BBP MUĞLA BÜYÜKŞEHİR BELEDİYE BAŞKANI ADAYI HARUN AKIN

Sayın başkan yerel seçimler yaklaşıyor. Bu açıdan sizin görüşlerinizi HABER GAZETESİ olarak kamuoyuna aktarmak bizim bir görevimiz. Bu konuda size birkaç sorum olacak. Öncelikle partiniz rahmetli Muhsin Yazıcıoğlu, temiz ve...

BBP MUĞLA BÜYÜKŞEHİR BELEDİYE BAŞKANI ADAYI HARUN AKIN

Sayın başkan yerel seçimler yaklaşıyor. Bu açıdan sizin görüşlerinizi HABER GAZETESİ olarak kamuoyuna aktarmak bizim bir görevimiz. Bu konuda size birkaç sorum olacak. Öncelikle partiniz rahmetli Muhsin Yazıcıoğlu, temiz ve dürüst siyaset adına ömrünü verdiği ve sizlere bıraktığı en önemli mirastır. Sizlerin bu mirası daha yükseklere çıkarmak için ne gibi çalışmalarınız ve hedefleriniz var.

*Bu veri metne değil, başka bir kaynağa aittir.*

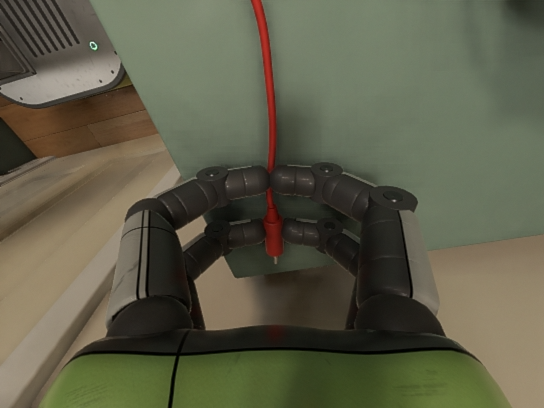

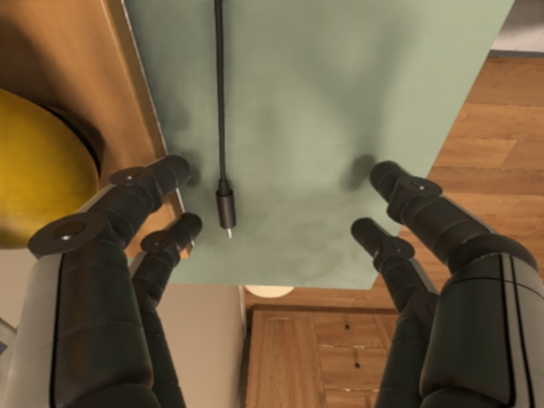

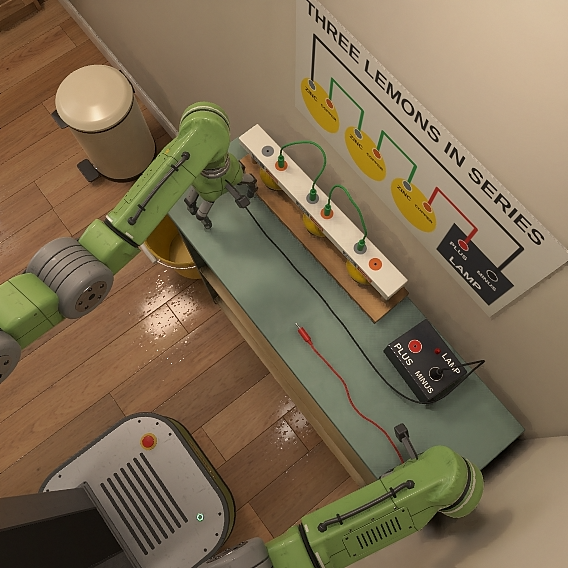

Büyük Birlik Partisi (BBP) 20 yıllık bir geçmişe sahip parti. Ülkenin kurulduğu günden bu yana ülkenin geldiği hiçbir konuda biz vebali olmayan tek siyasi partiyiz. Rahmetli genel başkanımız, “dik duracağız, doğruları söyleyeceğiz ve düz yürüyeceğiz, Haksız bir dava sultan olacağıma, Haklı bir davada tek başıma yürürüm” demişti. Şimdi bizde siyasi ahlakımızı ve siyasi edebimizi ondanda edindiğimiz ilkeler doğrultusunda yapıyoruz. Tabi biz diğer partilere göre çok zor koşullarda çok zor şartlarda yapıyoruz bu siyaseti. Bunlar nedir derseniz eğer, partimizin genel merkezi dahil olmak üzere bütün kadroları, teşkilatları, bütün hizmetlerini kendi kaynaklarıyla yürütüyor. Yani bir şekilde, hiçbir yerden maddi anlamda bir katkı almadan tamamen gönüllü olarak sevdalı olarak yürütüyorlar.Bu ülkeye bu millete doğru söylemek doğruları gündeme getirme adına hareket ediyorlar.

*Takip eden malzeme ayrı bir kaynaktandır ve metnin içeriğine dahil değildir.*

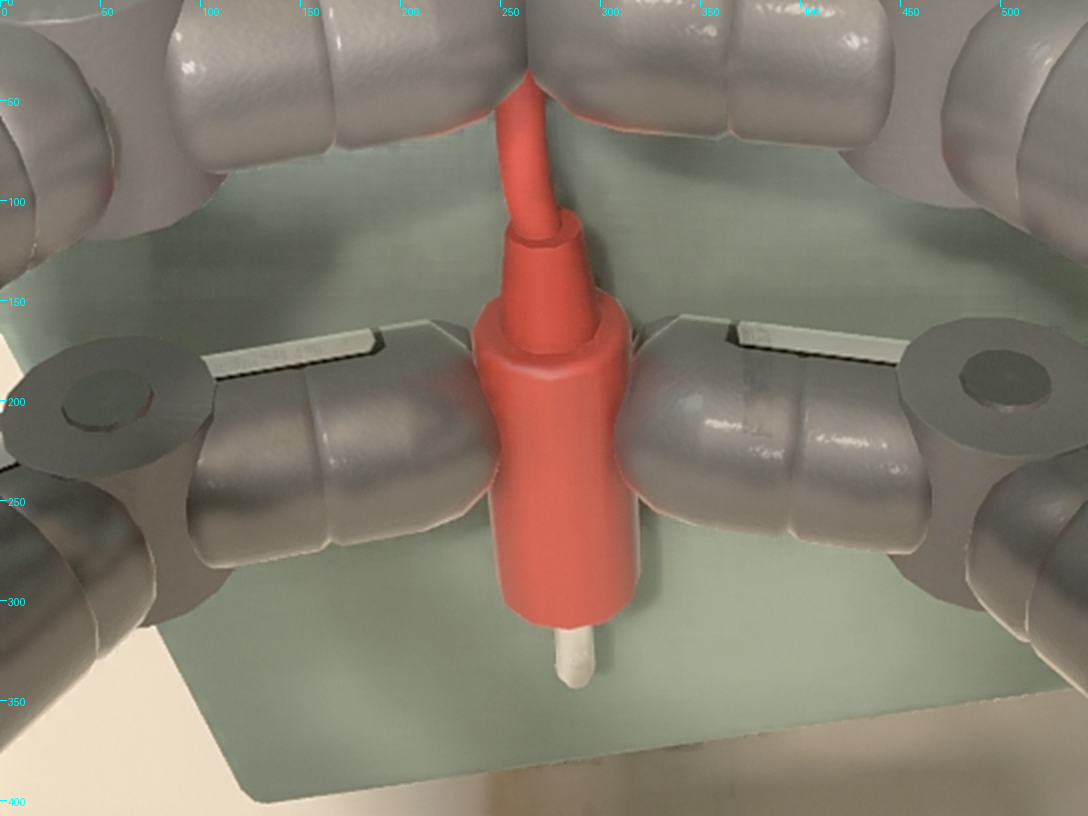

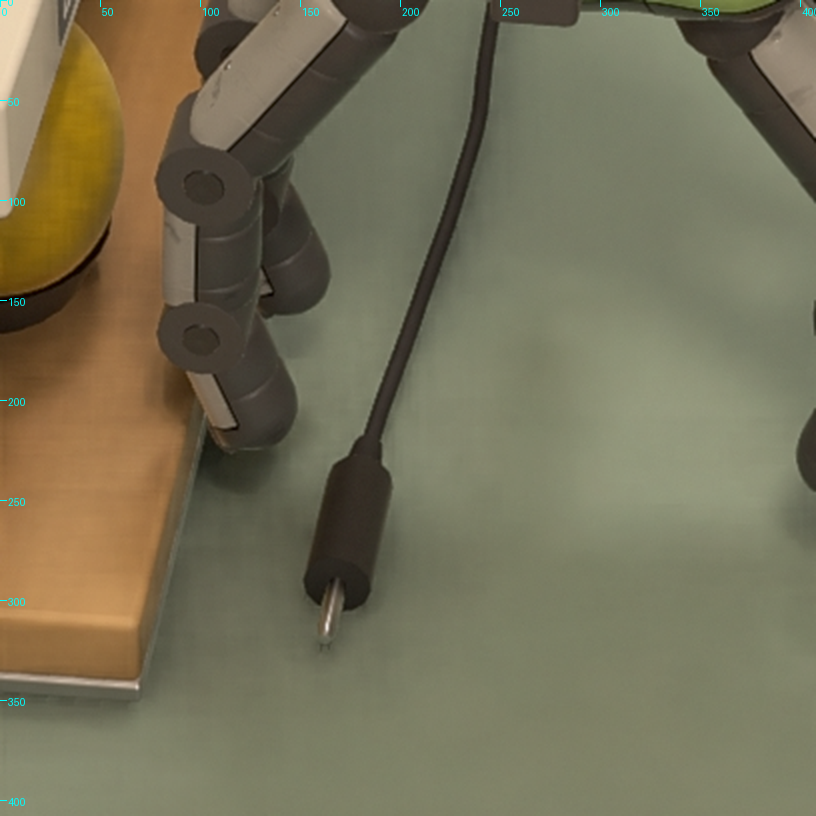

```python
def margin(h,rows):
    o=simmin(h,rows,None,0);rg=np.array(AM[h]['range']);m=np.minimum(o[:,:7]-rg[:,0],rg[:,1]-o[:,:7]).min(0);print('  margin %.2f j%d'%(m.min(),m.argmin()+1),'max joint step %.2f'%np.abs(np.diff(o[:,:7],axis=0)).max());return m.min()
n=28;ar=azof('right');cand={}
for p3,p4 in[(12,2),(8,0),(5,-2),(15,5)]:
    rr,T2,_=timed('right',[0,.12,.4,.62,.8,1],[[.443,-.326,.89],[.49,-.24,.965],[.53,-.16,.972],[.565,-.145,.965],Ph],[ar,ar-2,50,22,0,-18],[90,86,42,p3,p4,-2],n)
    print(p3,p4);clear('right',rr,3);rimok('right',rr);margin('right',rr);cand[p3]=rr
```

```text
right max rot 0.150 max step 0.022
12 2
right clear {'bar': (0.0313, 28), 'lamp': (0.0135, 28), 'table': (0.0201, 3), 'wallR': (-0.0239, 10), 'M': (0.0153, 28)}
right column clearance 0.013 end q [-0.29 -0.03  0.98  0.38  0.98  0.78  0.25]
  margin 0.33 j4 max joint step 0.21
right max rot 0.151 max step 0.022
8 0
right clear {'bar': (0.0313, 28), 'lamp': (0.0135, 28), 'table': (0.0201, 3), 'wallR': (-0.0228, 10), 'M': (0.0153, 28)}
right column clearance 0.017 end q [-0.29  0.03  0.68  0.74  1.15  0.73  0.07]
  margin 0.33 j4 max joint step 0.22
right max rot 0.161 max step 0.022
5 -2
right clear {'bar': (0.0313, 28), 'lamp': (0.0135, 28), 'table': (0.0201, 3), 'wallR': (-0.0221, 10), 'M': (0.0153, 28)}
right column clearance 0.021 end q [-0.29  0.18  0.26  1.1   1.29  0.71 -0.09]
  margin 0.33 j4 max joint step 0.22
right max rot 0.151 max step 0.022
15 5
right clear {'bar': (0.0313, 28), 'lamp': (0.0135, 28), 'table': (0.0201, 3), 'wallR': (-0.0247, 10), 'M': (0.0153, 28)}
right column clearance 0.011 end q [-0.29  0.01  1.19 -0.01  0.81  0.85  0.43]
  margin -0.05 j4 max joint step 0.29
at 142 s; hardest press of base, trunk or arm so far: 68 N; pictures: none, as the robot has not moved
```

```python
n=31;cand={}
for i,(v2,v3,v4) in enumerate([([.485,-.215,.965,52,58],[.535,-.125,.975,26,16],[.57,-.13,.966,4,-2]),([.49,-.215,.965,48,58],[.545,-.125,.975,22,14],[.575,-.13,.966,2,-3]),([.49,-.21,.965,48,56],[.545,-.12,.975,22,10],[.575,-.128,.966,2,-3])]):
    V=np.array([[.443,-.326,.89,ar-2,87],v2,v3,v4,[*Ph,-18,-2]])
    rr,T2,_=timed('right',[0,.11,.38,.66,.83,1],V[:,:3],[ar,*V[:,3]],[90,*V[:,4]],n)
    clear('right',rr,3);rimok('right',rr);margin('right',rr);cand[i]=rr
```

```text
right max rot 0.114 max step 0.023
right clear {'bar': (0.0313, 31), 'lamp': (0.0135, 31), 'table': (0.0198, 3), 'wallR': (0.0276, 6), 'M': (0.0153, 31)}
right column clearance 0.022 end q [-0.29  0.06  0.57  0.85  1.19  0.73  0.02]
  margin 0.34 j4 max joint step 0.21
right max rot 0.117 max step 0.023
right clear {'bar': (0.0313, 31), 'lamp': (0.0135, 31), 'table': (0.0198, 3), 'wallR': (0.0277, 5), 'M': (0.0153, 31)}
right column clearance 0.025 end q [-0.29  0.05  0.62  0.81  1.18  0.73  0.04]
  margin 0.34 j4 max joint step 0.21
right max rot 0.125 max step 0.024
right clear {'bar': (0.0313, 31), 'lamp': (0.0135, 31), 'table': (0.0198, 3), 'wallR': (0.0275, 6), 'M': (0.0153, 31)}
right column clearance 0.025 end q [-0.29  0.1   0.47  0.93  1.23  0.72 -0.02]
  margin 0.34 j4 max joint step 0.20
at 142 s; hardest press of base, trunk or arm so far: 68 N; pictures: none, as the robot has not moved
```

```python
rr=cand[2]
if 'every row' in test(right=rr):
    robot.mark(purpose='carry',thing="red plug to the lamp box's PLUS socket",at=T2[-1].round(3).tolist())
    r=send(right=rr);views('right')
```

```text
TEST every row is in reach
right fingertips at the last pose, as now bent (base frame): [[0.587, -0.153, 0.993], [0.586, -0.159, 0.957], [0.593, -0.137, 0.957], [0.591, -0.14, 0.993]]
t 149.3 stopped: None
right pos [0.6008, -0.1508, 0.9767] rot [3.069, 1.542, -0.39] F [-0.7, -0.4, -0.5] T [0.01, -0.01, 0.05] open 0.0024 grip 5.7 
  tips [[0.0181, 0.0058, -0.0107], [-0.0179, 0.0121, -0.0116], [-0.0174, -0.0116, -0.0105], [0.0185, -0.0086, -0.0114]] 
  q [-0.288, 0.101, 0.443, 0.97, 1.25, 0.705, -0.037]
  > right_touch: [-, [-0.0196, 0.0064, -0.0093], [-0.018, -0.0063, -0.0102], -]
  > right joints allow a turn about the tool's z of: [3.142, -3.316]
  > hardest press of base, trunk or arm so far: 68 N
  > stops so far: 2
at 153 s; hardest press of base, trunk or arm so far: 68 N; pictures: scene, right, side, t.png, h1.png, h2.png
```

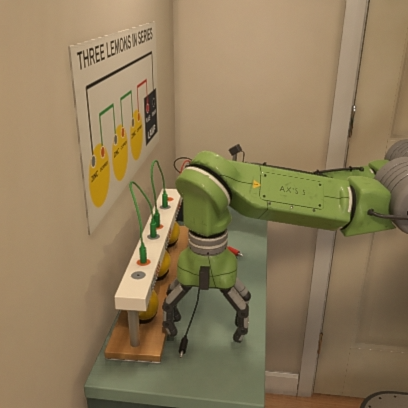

Bizde bu noktada elimizden geldiğince milletimize doğruları söylemek, doğruları dile getirmek adına bu mücadelemizi sürdürüyoruz ve sürdürmeye devam edeceğiz. Bu mücadelemizden kimsenin kuşkusu olmasın. BBP genelde halk nezdinde küçük bir parti oy oranı az olan bir parti olarak gözükür. Ama  BBP fikirleriyle duruşlarıyla büyük bir partidir. En azından fikir partisidir. Derleme toplama değildir. BBP kadrolarında makam mevki talebi de yoktur.

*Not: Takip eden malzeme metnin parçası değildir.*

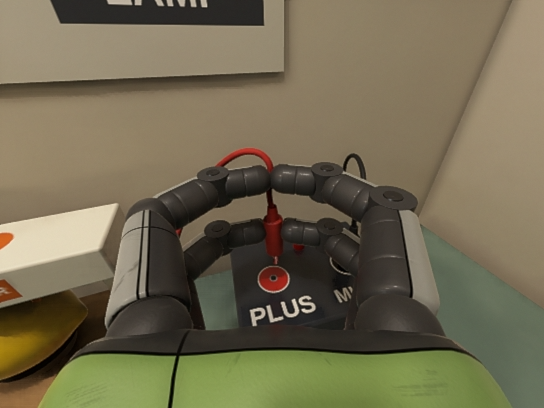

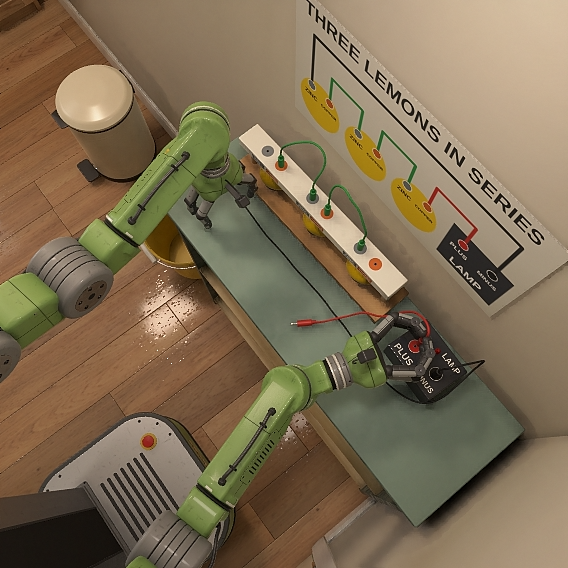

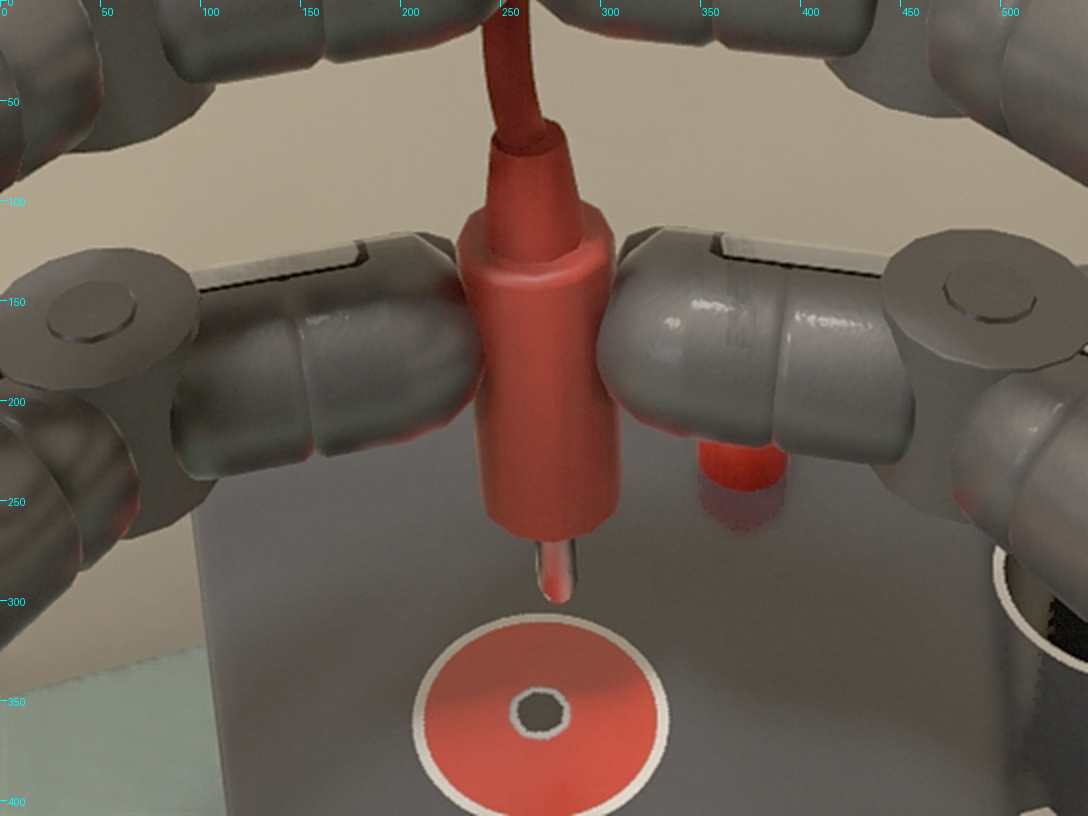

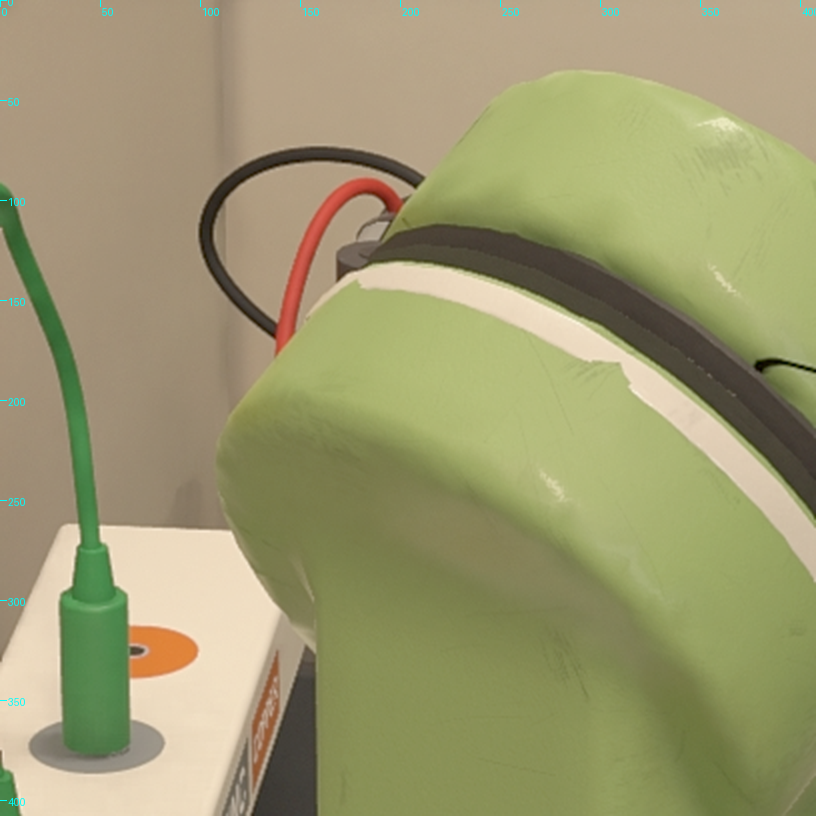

Olsa zaten rahmetli çok şeye sahip olabilirdi.  

Geçmiş dönemlerde rahmetliyle yakın olmam nedeniyle de birebir görüşürdük. Zaman zaman bir araya gelirdik. Bir çok medya patronu olsun, holding sahibi olsun onlardan maddi anlamda bir çok teklif gelmiştir. Hiç birini kabul etmemiştir. Parti içerisinde zaman zaman bazı arkadaşlarımızda eleştirmiştir. “Bu bir siyaset başkanım neden kabul etmiyorsunuz” diye eleştirildiğinde cevap olarak “Ben kimsenin boyunduruğu altına girmem arkadaşlar kimse babasının hayrına getirip bu parayı vermez ilerleyen sürede bunun bir bedeli olur “ demiş ve red etmiştir. Bizde aynı desturla devem ediyoruz. Ülkenin geldiği noktada BBP duruşunu daha iyi analiz etmeye başladı. BBP’nin gerekli yerel gerekse genel seçimlerde çok büyük sıçrama yapacağına inanıyorum.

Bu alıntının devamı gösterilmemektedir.